The Pakistani president rejected as many as 513 mercy petitions of condemned prisoners over the last five years, an Interior Ministry document revealed on Friday.
The Interior Ministry, in a written response to a question raised by Jamaat-e-Islami Senator Sirajul Haq, said that all mercy petitions sent to the president during the time period were rejected.
Only 38 mercy petitions of condemned prisoners who were awarded a death sentence are pending with the Interior Ministry, of which 13 cases are under submission to the President Secretariat for decision, the document said.
“Appeals of these condemned prisoners have already been rejected by higher courts,” the Interior Ministry said.
Earlier this month, an Amnesty International report said Pakistan carried out 326 executions last year – the highest ever recorded by the organisation for the country.
In 2015, Pakistan completely removed a seven-year moratorium on the death penalty after a Tehreek-e-Taliban Pakistan attack on Peshawar’s Army Public School in which at least 144 people, most of them children, were killed.
Amnesty said it received information that Pakistan was one of two countries that had executed people in 2015 who were under the age of 18 when their crimes were committed, and it said juveniles face the death sentence in several other countries.

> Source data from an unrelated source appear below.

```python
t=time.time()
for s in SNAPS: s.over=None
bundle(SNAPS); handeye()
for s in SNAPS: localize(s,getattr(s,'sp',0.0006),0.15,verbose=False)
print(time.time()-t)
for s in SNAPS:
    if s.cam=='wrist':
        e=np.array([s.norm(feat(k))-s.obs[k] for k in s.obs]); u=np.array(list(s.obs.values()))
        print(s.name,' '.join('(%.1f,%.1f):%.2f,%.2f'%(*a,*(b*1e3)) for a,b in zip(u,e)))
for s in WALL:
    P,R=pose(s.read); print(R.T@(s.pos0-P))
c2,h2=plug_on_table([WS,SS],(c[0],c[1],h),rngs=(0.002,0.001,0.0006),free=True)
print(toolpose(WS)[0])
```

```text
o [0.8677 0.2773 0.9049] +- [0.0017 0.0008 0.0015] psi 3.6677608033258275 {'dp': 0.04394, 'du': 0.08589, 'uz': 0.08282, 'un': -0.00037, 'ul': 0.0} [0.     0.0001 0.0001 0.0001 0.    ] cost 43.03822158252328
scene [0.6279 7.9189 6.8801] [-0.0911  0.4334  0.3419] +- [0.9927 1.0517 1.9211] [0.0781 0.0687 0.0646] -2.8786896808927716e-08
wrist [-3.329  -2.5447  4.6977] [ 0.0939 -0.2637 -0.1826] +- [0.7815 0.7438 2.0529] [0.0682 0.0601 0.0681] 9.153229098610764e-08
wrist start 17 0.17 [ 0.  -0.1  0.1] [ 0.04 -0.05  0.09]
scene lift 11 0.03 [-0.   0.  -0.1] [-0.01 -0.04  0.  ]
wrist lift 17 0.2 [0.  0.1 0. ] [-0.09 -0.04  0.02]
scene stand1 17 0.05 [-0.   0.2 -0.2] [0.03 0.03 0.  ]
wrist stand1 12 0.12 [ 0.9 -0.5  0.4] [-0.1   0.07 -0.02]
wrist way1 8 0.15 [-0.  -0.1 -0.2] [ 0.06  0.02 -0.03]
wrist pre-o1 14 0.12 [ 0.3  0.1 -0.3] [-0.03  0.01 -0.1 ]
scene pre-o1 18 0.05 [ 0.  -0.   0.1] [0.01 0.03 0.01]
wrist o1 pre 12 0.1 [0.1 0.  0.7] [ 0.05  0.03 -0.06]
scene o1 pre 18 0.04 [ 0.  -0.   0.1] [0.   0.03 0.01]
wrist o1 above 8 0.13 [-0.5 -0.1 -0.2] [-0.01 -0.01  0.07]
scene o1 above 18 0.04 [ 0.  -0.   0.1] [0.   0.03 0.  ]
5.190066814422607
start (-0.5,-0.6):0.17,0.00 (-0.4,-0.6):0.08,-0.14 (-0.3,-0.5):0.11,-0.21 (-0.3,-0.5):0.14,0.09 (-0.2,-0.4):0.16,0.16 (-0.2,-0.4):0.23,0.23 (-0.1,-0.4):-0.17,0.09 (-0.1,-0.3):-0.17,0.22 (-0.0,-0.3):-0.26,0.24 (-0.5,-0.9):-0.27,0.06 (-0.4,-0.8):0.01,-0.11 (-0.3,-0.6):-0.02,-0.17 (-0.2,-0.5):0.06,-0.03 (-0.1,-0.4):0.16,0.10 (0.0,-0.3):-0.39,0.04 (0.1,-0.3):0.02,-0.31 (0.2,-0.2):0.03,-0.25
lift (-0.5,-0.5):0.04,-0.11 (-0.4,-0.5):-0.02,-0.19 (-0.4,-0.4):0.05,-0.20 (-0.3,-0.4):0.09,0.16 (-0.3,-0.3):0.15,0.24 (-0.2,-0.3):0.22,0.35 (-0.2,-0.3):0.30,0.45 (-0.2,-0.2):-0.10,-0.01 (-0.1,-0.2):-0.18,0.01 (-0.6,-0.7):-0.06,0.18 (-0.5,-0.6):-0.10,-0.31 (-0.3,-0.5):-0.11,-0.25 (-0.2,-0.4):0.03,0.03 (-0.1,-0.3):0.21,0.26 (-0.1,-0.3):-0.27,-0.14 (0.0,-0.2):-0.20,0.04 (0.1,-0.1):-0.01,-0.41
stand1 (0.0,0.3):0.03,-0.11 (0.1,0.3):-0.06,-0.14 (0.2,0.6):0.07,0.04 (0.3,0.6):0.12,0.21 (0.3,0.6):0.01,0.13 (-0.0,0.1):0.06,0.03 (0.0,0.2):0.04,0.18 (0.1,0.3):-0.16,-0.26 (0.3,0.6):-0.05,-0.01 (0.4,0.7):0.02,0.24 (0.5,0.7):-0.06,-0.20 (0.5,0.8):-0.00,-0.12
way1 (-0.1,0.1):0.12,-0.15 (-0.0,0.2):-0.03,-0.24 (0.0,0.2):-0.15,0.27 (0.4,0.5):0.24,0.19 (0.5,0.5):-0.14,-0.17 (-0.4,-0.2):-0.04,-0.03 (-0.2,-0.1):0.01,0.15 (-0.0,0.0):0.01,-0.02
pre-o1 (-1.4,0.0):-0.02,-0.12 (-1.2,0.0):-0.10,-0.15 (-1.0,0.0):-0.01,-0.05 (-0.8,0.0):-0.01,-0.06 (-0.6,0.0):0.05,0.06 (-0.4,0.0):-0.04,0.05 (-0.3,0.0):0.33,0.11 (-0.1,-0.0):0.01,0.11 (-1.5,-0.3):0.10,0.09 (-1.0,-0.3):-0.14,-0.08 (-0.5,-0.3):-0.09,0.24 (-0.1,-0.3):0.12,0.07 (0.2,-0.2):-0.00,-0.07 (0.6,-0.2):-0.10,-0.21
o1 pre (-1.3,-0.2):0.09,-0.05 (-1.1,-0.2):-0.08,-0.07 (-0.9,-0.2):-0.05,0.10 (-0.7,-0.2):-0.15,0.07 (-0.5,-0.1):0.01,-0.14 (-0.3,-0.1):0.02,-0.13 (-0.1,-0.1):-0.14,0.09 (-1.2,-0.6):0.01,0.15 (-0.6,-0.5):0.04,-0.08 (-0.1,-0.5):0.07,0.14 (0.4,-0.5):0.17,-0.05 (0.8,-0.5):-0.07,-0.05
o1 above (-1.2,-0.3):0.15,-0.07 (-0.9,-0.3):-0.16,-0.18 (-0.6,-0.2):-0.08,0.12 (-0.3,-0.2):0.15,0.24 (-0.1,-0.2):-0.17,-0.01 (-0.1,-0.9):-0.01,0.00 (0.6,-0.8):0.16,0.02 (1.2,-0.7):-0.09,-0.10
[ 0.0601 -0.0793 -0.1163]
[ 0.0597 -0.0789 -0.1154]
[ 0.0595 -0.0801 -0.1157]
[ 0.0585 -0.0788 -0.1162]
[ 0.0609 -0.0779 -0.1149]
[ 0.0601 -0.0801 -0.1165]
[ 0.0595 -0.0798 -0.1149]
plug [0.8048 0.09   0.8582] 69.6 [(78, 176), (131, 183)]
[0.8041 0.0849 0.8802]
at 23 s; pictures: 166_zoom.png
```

Champa Patel, Amnesty International’s Director of South Asia Regional Office, said that Pakistan had vaulted to the third spot for recorded state executions in the world. Patel added that most of those executed were not convicted of terror-related offences, and there is evidence that at least two and possibly more of them were juveniles when they committed their alleged crimes.
“The death penalty is always a rights violation, but its use in Pakistan is all the more troubling given the serious fair trial concerns – including insufficient access to lawyers and endemic police torture to extract confessions,” Patel said.